Rassismus in Europa: Asylrecht ja, aber ohne Flüchtlinge

In der Flüchtlingspolitik gibt es seit Jahrzehnten eine große Koalition unter dem Banner: Asylrecht ja, aber ohne Flüchtlinge.

“Es handelt sich um ein Versprechen, das der Grundgesetzgeber 1949 abgegeben hat in der sicheren Annahme, daß es folgenlos bleibt” (FAZ, 2.8.91, zum Grundrecht auf Asyl).

Ob Flüchtlingssturm oder -welle, von den alten und neuen Rechten über Sozis bis zu Oskars Jünger*innen (Sternchen is’n Scherz) herrscht Einigkeit darüber, daß die arme Restwelt sich auf den Weg ins reiche Westeuropa und vorzugsweise in dessen deutsches Hartz-Paradies aufgemacht habe. “Armuts- und Hungerflüchtlinge” sowie “Scheinasylanten” aus Afrika, den arabischen und asiatischen Ländern.

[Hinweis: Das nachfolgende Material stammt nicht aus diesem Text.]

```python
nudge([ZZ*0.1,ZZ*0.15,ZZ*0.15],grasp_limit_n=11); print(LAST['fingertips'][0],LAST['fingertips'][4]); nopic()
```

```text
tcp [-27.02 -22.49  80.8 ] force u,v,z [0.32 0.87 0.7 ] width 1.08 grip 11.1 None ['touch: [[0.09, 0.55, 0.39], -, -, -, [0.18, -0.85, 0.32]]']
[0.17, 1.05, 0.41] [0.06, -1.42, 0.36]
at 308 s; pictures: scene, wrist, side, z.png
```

Hier die reiche EU, Mercedes-Deutschland abgeschirmt in der Mitte, dort die arme Restwelt, mit Hungerleidern, die an vorzugsweise deutsche Fleischtöpfe drängen. Dieser neue Rassismus ist offen gegenüber faschistischen Tendenzen und nimmt zunehmend auch kriegerische Formen an. Der Einsatz von Militär zur Sicherung der Außengrenzen, die pogromartigen Exzesse bei Flüchtlingsheimen in den 1990ern, Drangsalierung von Asylbewerbern, “National befreite Zonen”, die Katastrophenwarnung vor “Überflutung” oder einer “Islamisierung” Europas, das sture Dringen auf auf eine ethnische Unvereinbarkeit der eigenen mit anderen Kulturen geben die Richtung an.

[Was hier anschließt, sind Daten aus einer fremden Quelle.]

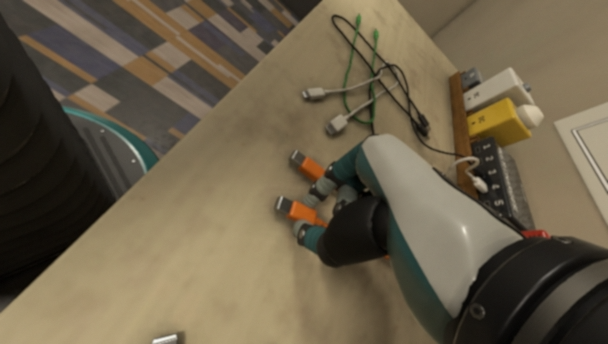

Der Rassismus der Jetztzeit ist nicht nur eine ideologische Konstruktion der Ausschließung des Fremden und der Einschließung der “eigenen Kultur, Nation, Identität” usw. sondern auch ein ökonomisches Unterdrückungsinstrument. Seit den Zeiten der Sklaverei werden Bevölkerungsgruppen oder ganze Kontinente innerhalb des kapitalistischen Weltsystems degradiert, als minderwertig behandelt, um sie ökonomisch auszubeuten. Auch wenn die Formen der Arbeitsmigration und der rassistischen Ideologien wechseln, im Zwang zur Arbeit und zur Migration sind sich Sklaven und Kulis, Fremdarbeiter der Kriegswirtschaft und Arbeitslagerinsassen, Flüchtlinge und illegale Einwanderer sehr ähnlich und haben auf dem Weltmarkt für Arbeitskraft die gleiche Funktion. Auch Frauen als “Hausmädchen”, gekaufte Ehefrauen oder Prostituierte, Kinder, menschliche Organe und Blut sind besonders profitable Waren.